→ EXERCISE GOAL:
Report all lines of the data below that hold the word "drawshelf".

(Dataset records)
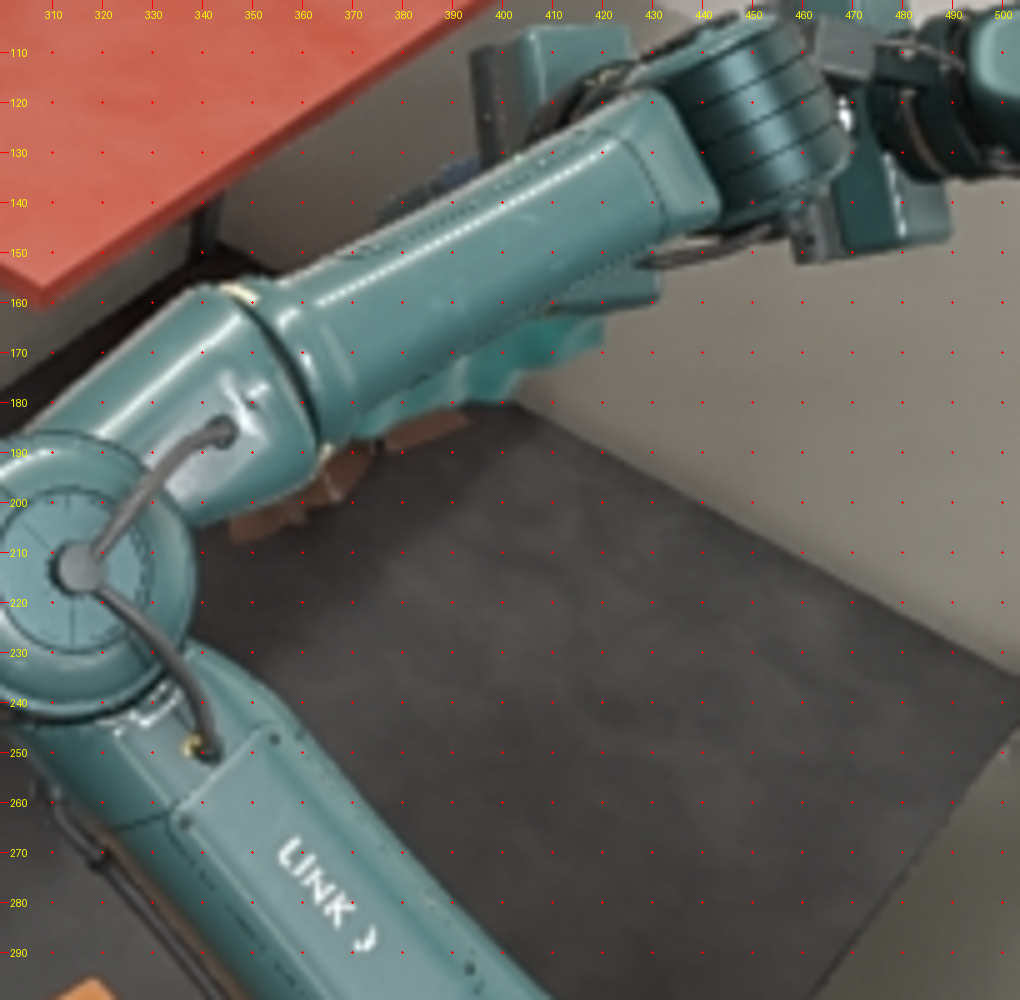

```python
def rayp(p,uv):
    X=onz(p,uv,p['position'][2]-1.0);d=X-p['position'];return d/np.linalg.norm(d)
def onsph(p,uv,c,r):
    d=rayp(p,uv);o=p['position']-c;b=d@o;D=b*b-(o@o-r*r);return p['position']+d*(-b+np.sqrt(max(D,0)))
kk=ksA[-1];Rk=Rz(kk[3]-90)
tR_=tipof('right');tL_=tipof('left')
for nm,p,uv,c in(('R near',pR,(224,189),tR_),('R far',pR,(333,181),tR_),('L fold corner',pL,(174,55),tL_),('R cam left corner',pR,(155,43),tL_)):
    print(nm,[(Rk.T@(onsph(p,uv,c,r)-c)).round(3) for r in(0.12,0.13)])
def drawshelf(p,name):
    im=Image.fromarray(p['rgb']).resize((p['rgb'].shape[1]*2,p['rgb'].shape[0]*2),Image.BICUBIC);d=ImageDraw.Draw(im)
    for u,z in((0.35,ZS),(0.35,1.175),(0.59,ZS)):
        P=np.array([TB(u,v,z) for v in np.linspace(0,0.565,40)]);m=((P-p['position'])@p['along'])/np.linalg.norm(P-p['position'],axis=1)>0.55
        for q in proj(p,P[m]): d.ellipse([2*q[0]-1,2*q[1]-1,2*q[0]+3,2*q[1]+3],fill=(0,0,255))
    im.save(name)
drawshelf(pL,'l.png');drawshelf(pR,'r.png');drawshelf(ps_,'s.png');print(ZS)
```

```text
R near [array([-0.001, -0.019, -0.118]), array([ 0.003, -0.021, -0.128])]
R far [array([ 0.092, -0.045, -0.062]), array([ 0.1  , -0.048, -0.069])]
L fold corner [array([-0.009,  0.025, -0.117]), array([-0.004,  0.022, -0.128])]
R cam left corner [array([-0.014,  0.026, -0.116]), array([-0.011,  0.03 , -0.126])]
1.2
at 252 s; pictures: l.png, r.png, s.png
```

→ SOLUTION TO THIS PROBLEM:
def drawshelf(p,name):
drawshelf(pL,'l.png');drawshelf(pR,'r.png');drawshelf(ps_,'s.png');print(ZS)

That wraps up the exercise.